According to Smoldering Flame, his cultists had built their temple where they did because the canyon lay in one of the undisputed territories that surrounded the Kreyn’s ancient enclaves. Established by a treaty between the Oaken Throne and the Emerald, the territories provided an uninhabited buffer between the peoples. They were among the most lightly trafficked lands anywhere inside the wall—perfect for the cultists.

I arrived at the lip of the canyon shortly after dawn and about a mile below the temple’s entrance. Yellow clay turned the river into a thick golden snake slithering ever eastward to the sea. As I worked my way carefully westward, the gentle rush of the water fifty yards below me slowly blurred into the deeper roar of the waterfall that lay just to the west of the hidden door to the temple.

The Smoldering Flame had written the plan of the temple into my mind in a series of intensely detailed pictures, very much in the way Namara used to brief us before a mission. It was a painful reminder of all that I had lost. I needed to slip past three guard posts on my way upriver, and it took me well over an hour to travel that one short mile.
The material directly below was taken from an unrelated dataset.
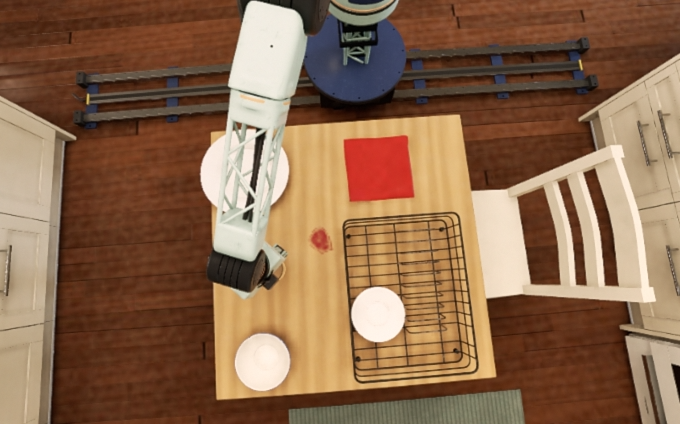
The last of the three stood on a concealed platform high up in an enormous arimandro tree barely fifty feet from the hidden entrance. I crawled another ten yards before slipping in under some sort of low and thorny evergreen that reminded me of a juniper. It had a fair view of the falls—though I couldn’t actually see the crack in the canyon wall where the door lay hidden—and provided a thick patch of shade.

Wake up, my friend.
I reached into my trick bag and pulled out a handful of raisins and nuts.

Are we there yet?
asked Triss.

As close as we’re going to get this side of sunset.
I filled him in on the details of our immediate situation while I ate a cold breakfast.

Can you see the smoke from the temple?

No, not even knowing exactly where to look.
Another reason the cultists had chosen this particular site was the waterfall. By piping the smoke from the god’s altar fires out behind the waterfall, they were able to hide what little came through the water in the mist.
Very neat work.

Now we wait.

Now we wait. Are you up to holding the shroud? I’d love to catch a few hours’ sleep.
It was day, and a bright one, but the thick brush kept out the worst of it.

I think so. At least until the hour before the sun is highest. The days are longer and brighter here than anywhere on our side of the wall, but it’s cooler, too. Strange magic, that. I wonder what drives it.